La 5e commission s'occupe des « moyens de communication sociale » ; elle regroupe 15 participants : 5 laïcs et 10 religieux. Ceux-ci réfléchissent sur l'impact considérable des nouveaux médias audio-visuels qui complètent les deux journaux diocésains fondés en 1909 : « Semeur » et « Te Vea ». La diffusion rapide depuis 1960 des quotidiens, de la Radio en français et en tahitien, de la Télévision, du transistor, des bandes dessinées... pose des questions nouvelles pour l'évangélisation, même dans les îles les plus reculées. La Commission propose au Synode la « mise en place d'un centre catholique de documentation et d'information » dans un but surtout d'éducation des jeunes et des parents.

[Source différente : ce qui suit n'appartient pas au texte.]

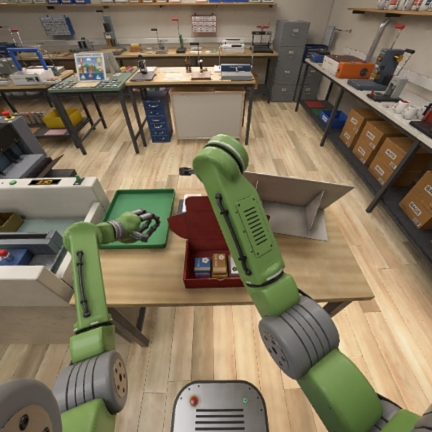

La 6e commission regroupe 25 personnes : 15 laïcs et 10 religieux pour approfondir « la formation des cadres » dans le diocèse. C'est surtout la question des « catéchistes » et des « animateurs » (jeunes, liturgie, groupes spirituels, culture, loisirs...) qui retient l'attention des participants. Le groupe insiste sur « la question vitale du Comité paroissial », D'où la proposition au Synode de créer un centre diocésain responsable de la formation des animateurs, une direction diocésaine de la catéchèse, un comité pour les colonies de vacances. De plus la Commission souhaite l'organisation régulière de récollections, retraites à tous les niveaux de la vie du diocèse.

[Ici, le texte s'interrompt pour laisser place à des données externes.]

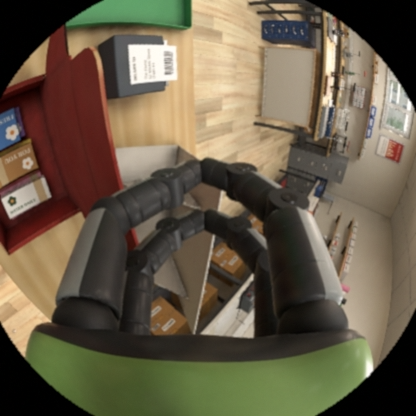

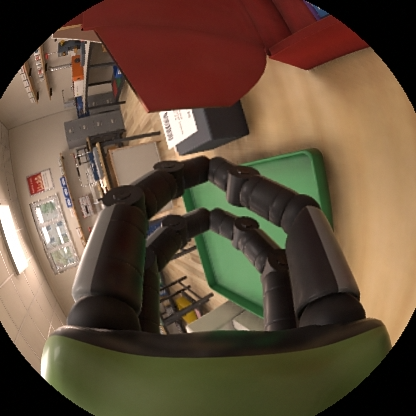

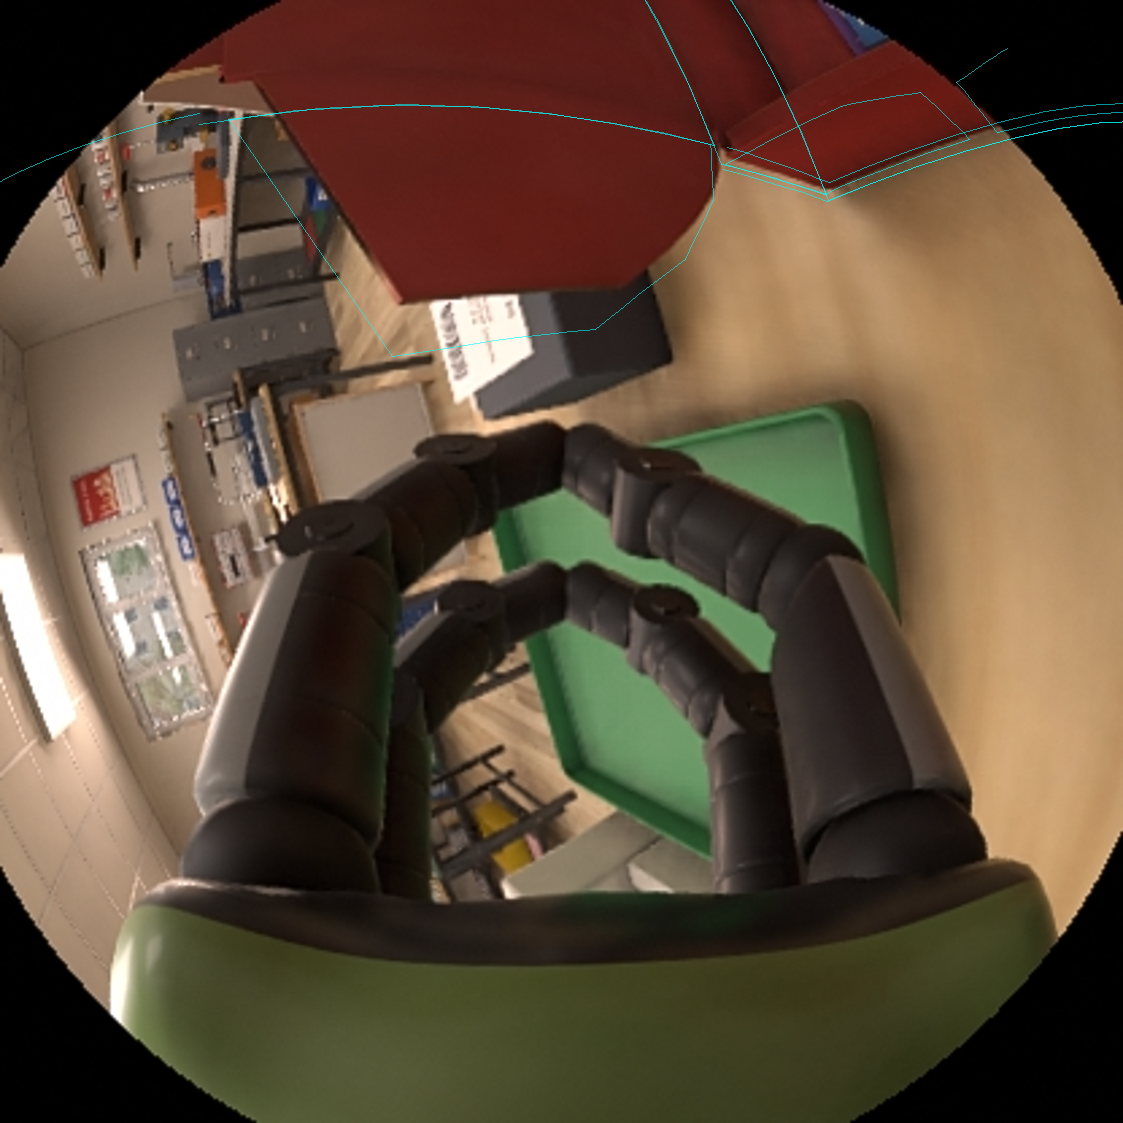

La 7e commission, chargée d'analyser la difficile situation « des îles et du monde polynésien », voit la participation de 70 membres : 54 laïcs et 16 religieux. La migration accélérée des insulaires vers Tahiti, le fléau de l'alcoolisme en milieu maohi, la délinquance juvénile, la pastorale des îles qui n'ont pas de prêtre à demeure... autant de thèmes de grande actualité. Aussi la commission soumet au Synode une orientation fondamentale : « l'Église en Polynésie doit considérer comme l'une de ses tâches les plus importantes, l'étude et la mise en œuvre d'un programme de développement des archipels extérieurs. Il ne s'agit pas seulement de réclamer un effort des autorités publiques ; il faut surtout aider la population de ces îles à se faire les principaux acteurs de leur propre développernent. »

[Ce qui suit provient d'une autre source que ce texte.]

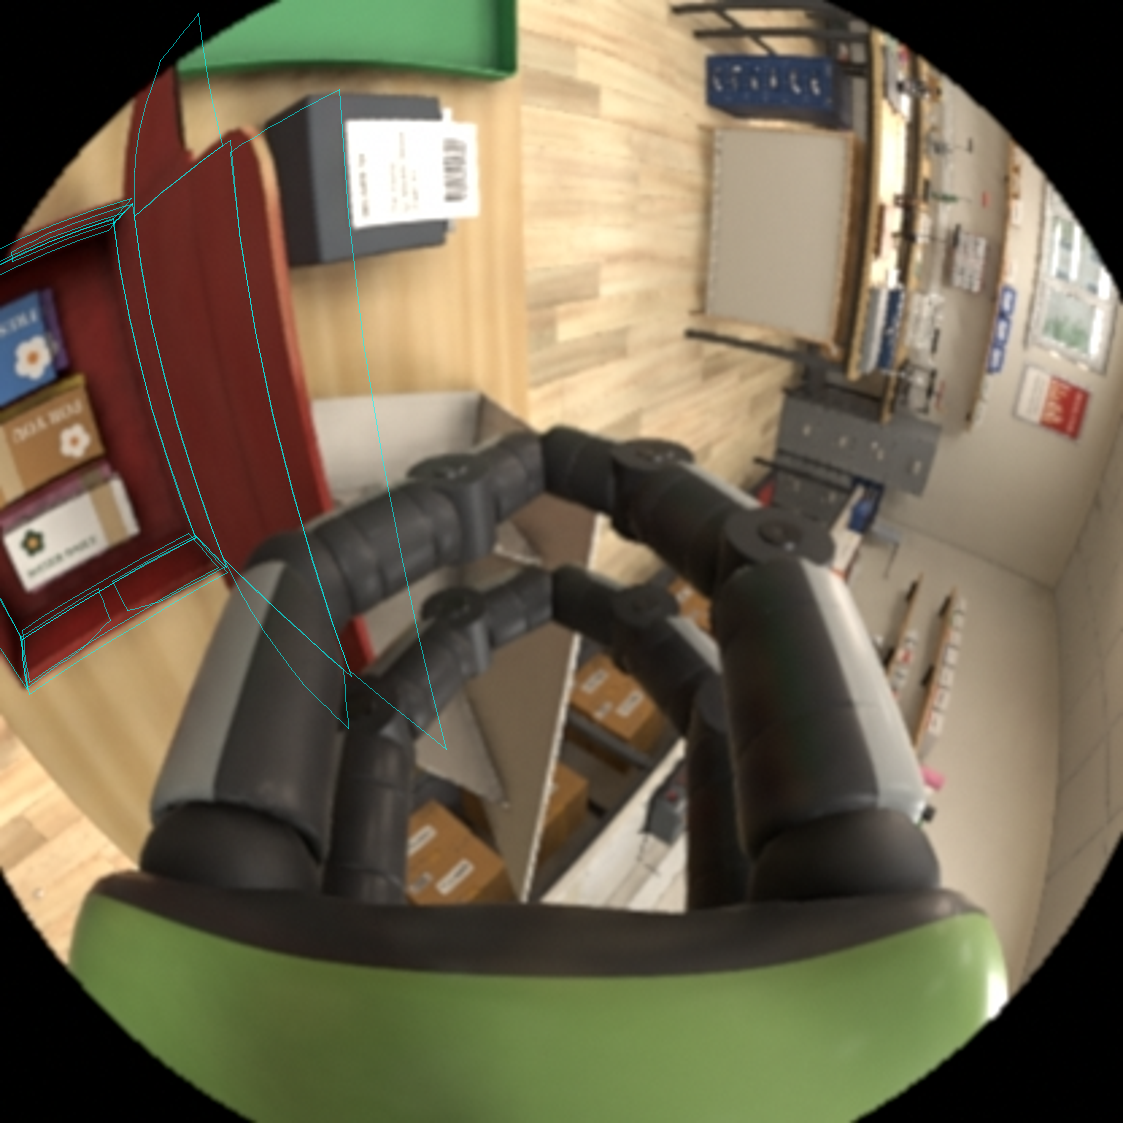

Le P. Xavier Baronnet restera encore neuf mois pour assurer la mise en place des décisions synodales, aider à la création des divers organismes demandés, assurer la coordination pastorale des efforts de « renouveau » attendu. La Commission permanente du Synode fonctionne alors comme Conseil Pastoral diocésain. Le Conseil presbytéral - qui s'identifie de fait au presbyterium vu le petit nombre des prêtres - est créé en 1970 ; cette même année, le P. Hubert fonde l'école des « katekita » et l'abbé Paul Cochard, premier prêtre « fidei donum » d'Angers arrive en novembre pour lancer le centre diocésain de catéchèse. En février 1971, l'Association du Monde des Jeunes (A.M.D.J.) est lancée ; le studio pour les émissions Radio, puis ensuite Télévision, est installé dans les caves de l'Evêché : c'est le Centre Tepano Jaussen. La créativité liturgique, en particulier en langue tahitienne, s'épanouit rapidement ; divers compositeurs locaux sont heureux d'apporter leur concours au renouveau liturgique. Ainsi, sans heurts majeurs grâce au Synode de 1970, le Peuple chrétien se met en route progressivement dans le monde de ce temps.